Voglio ricordare che non sono solo i fatti economici a doverci guidare e condizionare. Abbiamo sentito prima l'intervento di Khalida Messoudi dall'Algeria, ma di esempi se ne possono fare tanti.

Noi dobbiamo prima di tutto riaffermare certi valori per noi fondamentali e chiederci se sono ugualmente fondamentali per gli altri popoli che si affacciano nel Mediterraneo; per noi i diritti umani e le pari opportunità sono sicuramente temi fondamentali piuttosto che la centralità della persona e della famiglia. Se leggete la risoluzione del Parlamento Europeo, trovate che il rispetto dei diritti umani viene esplicitamente posto quale condizione necessaria per l'adesione di qualunque paese all'Unione Europea. Dobbiamo cercare di sforzarci per capire se questi valori sono considerati prioritari anche da altri paesi che si affacciano in questa regione e quale deve essere invece lo sforzo culturale di assorbimento di altri valori.

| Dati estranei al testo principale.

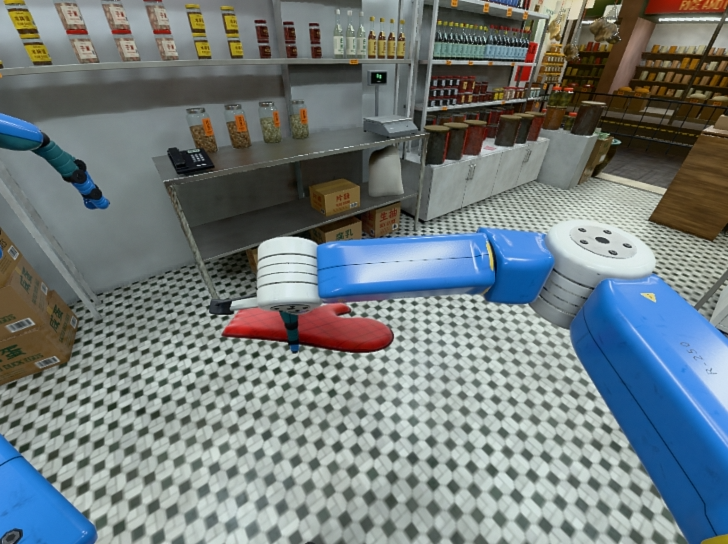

Quello che abbiamo di fronte è un compito di una difficoltà straordinaria e non credo che potremo risolverlo facendo un passo alla volta. Qualche volta, quando affronto questi temi, mi sento rispondere che natura non facit saltus; è verissimo, ma guardate che neanche la tartaruga o la lumaca fanno salti però ci sono dei momenti in cui è necessario saltare un ostacolo nuovo. Non voglio prendere altro tempo, non ho soluzioni in tasca, volevo solo fare delle riflessioni.